Utiliser les objets connectés pour mieux dormir est parfois une très mauvaise idée

A la recherche de la nuit parfaite et obsédées par la qualité du sommeil, certaines personnes peuvent souffrir d’insomnie. C’est ce qu’on appelle l’orthosomnie.

Le mieux est l’ennemi du bien. Cet adage bien connu des start-up en quête d’efficacité vaut aussi pour le sommeil. En fait, à l’ère de la sleeptech, les outils d’analyse sont légion. Apps, réveils intelligents, montres et écouteurs connectés… tout est mesuré, chronométré, calculé. Mais à vouloir contrôler le sommeil, on se retrouve avec l’effet inverse, au point d’en perdre le sommeil.

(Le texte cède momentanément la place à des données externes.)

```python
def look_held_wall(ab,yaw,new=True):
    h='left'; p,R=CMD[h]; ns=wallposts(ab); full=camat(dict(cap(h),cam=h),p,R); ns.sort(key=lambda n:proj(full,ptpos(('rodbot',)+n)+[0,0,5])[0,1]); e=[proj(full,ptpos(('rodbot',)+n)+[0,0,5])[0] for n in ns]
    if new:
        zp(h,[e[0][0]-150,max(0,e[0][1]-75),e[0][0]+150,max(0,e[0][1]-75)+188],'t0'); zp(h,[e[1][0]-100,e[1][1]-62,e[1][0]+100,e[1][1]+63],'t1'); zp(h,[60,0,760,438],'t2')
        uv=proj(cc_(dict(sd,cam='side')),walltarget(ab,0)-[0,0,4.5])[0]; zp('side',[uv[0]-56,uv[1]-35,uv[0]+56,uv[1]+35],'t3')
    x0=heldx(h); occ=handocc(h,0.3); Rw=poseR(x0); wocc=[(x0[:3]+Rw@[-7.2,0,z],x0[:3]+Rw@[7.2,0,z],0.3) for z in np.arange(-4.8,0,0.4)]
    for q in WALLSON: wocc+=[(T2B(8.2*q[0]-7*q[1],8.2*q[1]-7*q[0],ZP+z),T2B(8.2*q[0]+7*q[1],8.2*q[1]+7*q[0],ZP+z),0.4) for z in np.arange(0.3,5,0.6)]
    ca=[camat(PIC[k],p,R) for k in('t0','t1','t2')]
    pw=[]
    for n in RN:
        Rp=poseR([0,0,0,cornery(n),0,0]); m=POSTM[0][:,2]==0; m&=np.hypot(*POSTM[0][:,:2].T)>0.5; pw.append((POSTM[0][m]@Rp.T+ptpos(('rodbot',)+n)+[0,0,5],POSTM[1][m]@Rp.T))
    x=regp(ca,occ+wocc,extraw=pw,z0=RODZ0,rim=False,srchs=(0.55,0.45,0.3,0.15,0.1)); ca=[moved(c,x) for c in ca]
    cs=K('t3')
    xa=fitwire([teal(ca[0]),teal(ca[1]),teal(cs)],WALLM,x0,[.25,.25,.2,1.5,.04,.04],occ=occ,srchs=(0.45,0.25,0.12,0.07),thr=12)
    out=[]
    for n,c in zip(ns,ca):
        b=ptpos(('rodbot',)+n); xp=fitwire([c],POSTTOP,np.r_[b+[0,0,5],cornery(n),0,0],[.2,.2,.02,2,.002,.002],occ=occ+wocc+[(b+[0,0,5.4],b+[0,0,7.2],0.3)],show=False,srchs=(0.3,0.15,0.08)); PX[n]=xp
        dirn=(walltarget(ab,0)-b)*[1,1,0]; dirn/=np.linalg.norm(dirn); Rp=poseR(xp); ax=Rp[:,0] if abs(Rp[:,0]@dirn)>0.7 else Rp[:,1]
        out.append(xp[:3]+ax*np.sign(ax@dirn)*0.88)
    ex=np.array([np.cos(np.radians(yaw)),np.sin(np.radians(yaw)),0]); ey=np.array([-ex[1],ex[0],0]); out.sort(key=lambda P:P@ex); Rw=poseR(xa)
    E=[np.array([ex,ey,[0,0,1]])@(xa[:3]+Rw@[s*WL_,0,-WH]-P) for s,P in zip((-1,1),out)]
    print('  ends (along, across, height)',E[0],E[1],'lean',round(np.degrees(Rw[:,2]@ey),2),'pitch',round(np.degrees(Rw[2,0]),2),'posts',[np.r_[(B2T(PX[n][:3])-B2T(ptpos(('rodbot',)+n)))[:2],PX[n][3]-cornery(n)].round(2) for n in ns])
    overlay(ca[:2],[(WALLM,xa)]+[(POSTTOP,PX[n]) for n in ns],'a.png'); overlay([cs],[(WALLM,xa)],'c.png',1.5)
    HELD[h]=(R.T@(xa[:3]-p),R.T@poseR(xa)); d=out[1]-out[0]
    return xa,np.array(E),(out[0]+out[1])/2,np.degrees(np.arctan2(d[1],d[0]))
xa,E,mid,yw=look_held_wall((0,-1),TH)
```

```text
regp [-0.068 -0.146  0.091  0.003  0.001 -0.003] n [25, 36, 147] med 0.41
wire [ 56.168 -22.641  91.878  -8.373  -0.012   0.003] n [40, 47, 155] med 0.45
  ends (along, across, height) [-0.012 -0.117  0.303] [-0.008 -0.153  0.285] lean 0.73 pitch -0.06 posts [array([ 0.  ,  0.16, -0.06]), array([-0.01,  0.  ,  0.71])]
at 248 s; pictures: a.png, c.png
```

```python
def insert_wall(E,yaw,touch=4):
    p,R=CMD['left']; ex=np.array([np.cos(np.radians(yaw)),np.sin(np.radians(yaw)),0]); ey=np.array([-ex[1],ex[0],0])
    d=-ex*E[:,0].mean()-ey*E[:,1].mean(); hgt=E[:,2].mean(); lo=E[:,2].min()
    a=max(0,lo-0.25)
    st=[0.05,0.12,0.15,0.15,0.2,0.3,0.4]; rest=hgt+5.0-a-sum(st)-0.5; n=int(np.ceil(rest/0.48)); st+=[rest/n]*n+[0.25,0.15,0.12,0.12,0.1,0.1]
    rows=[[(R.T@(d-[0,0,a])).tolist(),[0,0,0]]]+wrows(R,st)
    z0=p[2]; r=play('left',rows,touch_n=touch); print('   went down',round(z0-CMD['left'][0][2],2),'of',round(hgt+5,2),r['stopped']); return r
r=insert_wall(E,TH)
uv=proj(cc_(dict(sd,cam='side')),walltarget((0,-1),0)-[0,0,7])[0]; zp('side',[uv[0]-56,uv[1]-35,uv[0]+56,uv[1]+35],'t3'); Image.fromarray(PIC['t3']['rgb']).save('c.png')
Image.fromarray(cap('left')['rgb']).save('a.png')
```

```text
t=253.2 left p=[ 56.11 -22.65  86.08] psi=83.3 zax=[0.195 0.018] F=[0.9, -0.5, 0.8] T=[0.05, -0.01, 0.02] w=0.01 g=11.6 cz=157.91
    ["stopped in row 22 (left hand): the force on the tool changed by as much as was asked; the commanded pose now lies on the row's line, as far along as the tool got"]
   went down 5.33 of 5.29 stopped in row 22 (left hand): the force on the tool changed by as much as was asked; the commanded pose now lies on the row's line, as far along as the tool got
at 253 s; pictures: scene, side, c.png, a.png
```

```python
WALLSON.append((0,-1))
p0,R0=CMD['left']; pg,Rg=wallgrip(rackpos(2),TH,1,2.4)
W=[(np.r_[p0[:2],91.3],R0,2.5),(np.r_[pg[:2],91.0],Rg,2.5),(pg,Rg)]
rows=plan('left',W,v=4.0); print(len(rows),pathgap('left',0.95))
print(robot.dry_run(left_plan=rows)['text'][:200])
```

Les chercheurs lui ont donné un nom : orthosomnie.

A la recherche de la nuit parfaite

Contraction du mot grec “ortho”, qui signifie “hétéro” en français, et de “somnus” qui signifie sommeil, l’orthosomnie est la recherche obsessionnelle d’une nuit parfaite, reposante, sans cauchemars ni insomnies. Les spécialistes se sont inspirés du terme orthorexie, qui caractérise les personnes obsédées par une saine alimentation.

Des résultats qui influencent le comportement

Cette addiction à la « nuit parfaite » influence directement le comportement de l’orthosomniaque tout au long de la journée. Selon une étude publiée dans le Journal of Clinical Sleep Medicine en 2017, il peut rendre une personne irritable, causer des problèmes de mémoire et d’attention. Ces symptômes n’apparaissent que lorsque l’utilisateur n’est pas satisfait des données de sommeil fournies par son objet connecté.

Retour aux sources

Si la question de l’origine de ce trouble reste à approfondir, les experts conseillent de rompre avec les résultats des trackers de sommeil. En fait, ces derniers ont rarement une validation scientifique ou médicale. Si vous en souffrez, les experts du sommeil vous conseillent de “revenir à l’essentiel” et de vous concentrer sur vos sentiments. Avez-vous suffisamment dormi ? En bonne position ? Si les troubles du sommeil persistent, vous pouvez consulter un spécialiste tel qu’un hypnologue.